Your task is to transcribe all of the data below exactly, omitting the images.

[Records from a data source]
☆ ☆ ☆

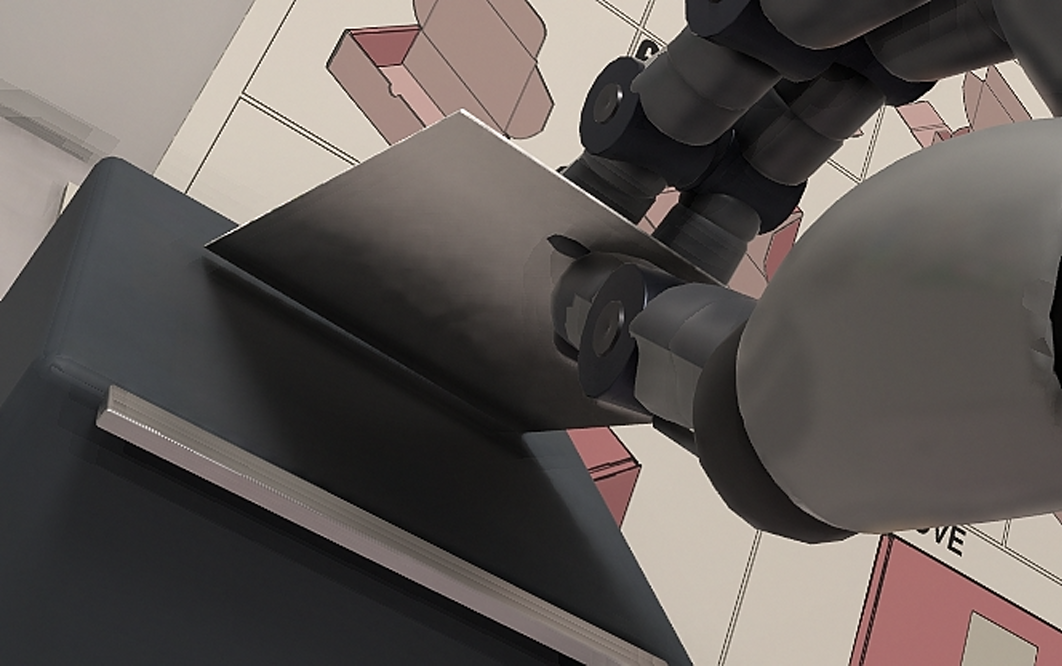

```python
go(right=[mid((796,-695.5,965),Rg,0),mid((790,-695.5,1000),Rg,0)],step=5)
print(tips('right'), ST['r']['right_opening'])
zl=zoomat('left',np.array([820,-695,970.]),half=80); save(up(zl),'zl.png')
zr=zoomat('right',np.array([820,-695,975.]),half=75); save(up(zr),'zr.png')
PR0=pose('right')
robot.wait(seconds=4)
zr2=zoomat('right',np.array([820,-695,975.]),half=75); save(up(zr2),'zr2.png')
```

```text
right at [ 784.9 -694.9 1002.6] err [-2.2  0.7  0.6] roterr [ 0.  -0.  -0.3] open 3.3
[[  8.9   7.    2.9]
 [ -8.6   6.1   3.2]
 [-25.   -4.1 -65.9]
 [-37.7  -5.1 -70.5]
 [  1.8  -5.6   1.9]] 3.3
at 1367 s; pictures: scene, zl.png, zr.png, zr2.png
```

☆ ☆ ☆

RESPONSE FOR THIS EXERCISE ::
```python
go(right=[mid((796,-695.5,965),Rg,0),mid((790,-695.5,1000),Rg,0)],step=5)
print(tips('right'), ST['r']['right_opening'])
zl=zoomat('left',np.array([820,-695,970.]),half=80); save(up(zl),'zl.png')
zr=zoomat('right',np.array([820,-695,975.]),half=75); save(up(zr),'zr.png')
PR0=pose('right')
robot.wait(seconds=4)
zr2=zoomat('right',np.array([820,-695,975.]),half=75); save(up(zr2),'zr2.png')
```

```text
right at [ 784.9 -694.9 1002.6] err [-2.2  0.7  0.6] roterr [ 0.  -0.  -0.3] open 3.3
[[  8.9   7.    2.9]
 [ -8.6   6.1   3.2]
 [-25.   -4.1 -65.9]
 [-37.7  -5.1 -70.5]
 [  1.8  -5.6   1.9]] 3.3
at 1367 s; pictures: scene, zl.png, zr.png, zr2.png
```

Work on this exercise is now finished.